Newsday asked Port of Spain South MP Keith Scotland if he shared the PM’s optimism over a new vision for the city.
“These are a very significant undertaking. If you accept it you’ll realise it is an attempt to revitalise Port of Spain.
“Sea Lots is not excluded from that. There is development happening there. It will continue to happen and the country will see the results. The City of Port of Spain will see the results.”
Newsday said this was the 16th plan from 1968-2015 for urban development.
“Well, maybe I’m thinking this time will be lucky 17,” Scotland said. “I know we are working. On Friday, we opened the most modern overpass, that leads to the water taxi, on Wrightson Road. So you are actually seeing the development.”
Asked if a patchwork of piecemeal projects was enough to lift the overall tenor of the city, he responded, “My view is that a conglomerate of little steps will equate to a big step.
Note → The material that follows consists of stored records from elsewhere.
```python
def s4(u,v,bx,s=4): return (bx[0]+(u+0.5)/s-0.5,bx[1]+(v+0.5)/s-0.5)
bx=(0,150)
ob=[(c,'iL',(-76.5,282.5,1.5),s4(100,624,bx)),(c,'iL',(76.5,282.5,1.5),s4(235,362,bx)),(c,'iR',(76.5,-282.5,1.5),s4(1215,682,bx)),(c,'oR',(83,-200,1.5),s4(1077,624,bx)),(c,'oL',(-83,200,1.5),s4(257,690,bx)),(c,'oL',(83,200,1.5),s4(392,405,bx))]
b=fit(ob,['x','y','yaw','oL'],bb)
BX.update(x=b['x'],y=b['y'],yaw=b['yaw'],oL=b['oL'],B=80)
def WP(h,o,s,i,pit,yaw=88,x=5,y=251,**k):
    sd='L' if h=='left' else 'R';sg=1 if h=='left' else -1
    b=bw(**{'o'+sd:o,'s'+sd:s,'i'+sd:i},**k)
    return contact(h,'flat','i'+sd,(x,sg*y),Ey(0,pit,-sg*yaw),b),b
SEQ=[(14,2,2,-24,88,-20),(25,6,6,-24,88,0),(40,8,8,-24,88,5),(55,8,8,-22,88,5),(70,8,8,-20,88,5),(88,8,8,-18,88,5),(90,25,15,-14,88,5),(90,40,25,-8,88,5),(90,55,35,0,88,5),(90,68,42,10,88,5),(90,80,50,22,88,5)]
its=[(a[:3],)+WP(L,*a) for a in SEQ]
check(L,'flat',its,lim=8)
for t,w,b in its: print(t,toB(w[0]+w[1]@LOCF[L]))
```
If you take the plan, including the proposed green area, a lot of thought has gone into the plan.
“The foreshore project makes the plan as eco-friendly as possible.
“For me and my constituents, I’m very excited. I’m excited it will also create opportunities for the persons who live in Port of Spain South to be gainfully employed in the execution of this project.”
Does he have to “sell” the project to constituents, given its potential to cause some dislocation?
“I guess you’re referring to whether or not relocation will have to occur. My answer to that is that should come as no fear to anybody there, because there is a methodology and a process in place for that.
“If at the end of the day, it will redound to the benefit of those persons who are being relocated, then what is their objection?
“The Prime Minister rightly put it that their grandchildren and their offspring will not forgive them if they allow this opportunity to pass. It is not immediate, but if it happens it will be done in accordance with strict parameters of relocation.”
Scotland said he had interacted with constituents since last week’s launch of the revitalisation plan: “A few, and there is an excitement about. There is enthusiasm.”
In the past there was resistance to similar proposals, such as the Basdeo Panday government’s plan for condos in Laventille and a yacht marina at Sea Lots.
Scotland replied, “We are hoping not to have any resistance. Well, you can’t stop resistance but we are hoping to go forward with our plan for the city.”
The benefits of the plan will be explained at events such as community meetings, “In keeping of course with the covid restrictions, we do intend to have reach-outs, because we must advise the folks who live in the area.”
There has been a newspaper report of of one woman saying she will not move from the area, but Scotland said, “I have not seen it. When I see that I will look at it.”
Offering his final thoughts, he said, “We look forward to an exciting time and an exciting prospect for Port of Spain South.”
Last Friday in the House of Representatives, in reply to Opposition queries, the Prime Minister said there was no need for any anxiety over the relocation. The first phase of the Piccadilly Regeneration Project will be built without any need to displace anyone, he said, and then the units built there will accommodate 13 households moved from the second phase as its development begins.